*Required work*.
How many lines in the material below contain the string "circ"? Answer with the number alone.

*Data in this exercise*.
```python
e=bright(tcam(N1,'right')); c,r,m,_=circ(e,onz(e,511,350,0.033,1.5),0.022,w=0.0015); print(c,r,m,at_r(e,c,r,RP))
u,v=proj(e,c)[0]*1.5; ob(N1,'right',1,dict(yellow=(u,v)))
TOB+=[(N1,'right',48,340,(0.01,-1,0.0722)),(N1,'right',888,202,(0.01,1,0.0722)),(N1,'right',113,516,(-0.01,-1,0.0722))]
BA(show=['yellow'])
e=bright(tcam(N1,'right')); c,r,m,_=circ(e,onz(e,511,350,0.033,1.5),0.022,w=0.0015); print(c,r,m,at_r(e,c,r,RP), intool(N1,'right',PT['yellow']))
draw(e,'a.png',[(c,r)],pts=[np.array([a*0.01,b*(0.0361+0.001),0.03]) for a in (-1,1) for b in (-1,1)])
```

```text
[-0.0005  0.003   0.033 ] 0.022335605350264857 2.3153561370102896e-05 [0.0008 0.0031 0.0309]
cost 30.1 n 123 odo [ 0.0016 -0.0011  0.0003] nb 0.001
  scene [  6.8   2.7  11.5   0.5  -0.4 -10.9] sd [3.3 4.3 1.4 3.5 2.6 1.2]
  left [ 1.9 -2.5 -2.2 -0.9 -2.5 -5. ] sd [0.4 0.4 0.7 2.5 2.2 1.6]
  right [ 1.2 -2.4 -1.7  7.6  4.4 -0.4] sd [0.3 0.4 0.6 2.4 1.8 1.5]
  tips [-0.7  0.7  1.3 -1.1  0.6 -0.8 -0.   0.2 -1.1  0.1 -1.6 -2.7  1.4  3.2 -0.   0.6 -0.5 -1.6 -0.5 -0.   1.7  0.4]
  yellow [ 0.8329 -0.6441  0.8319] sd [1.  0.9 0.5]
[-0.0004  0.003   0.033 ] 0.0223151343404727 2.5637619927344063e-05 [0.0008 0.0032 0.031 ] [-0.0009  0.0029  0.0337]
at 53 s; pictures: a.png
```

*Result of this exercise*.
2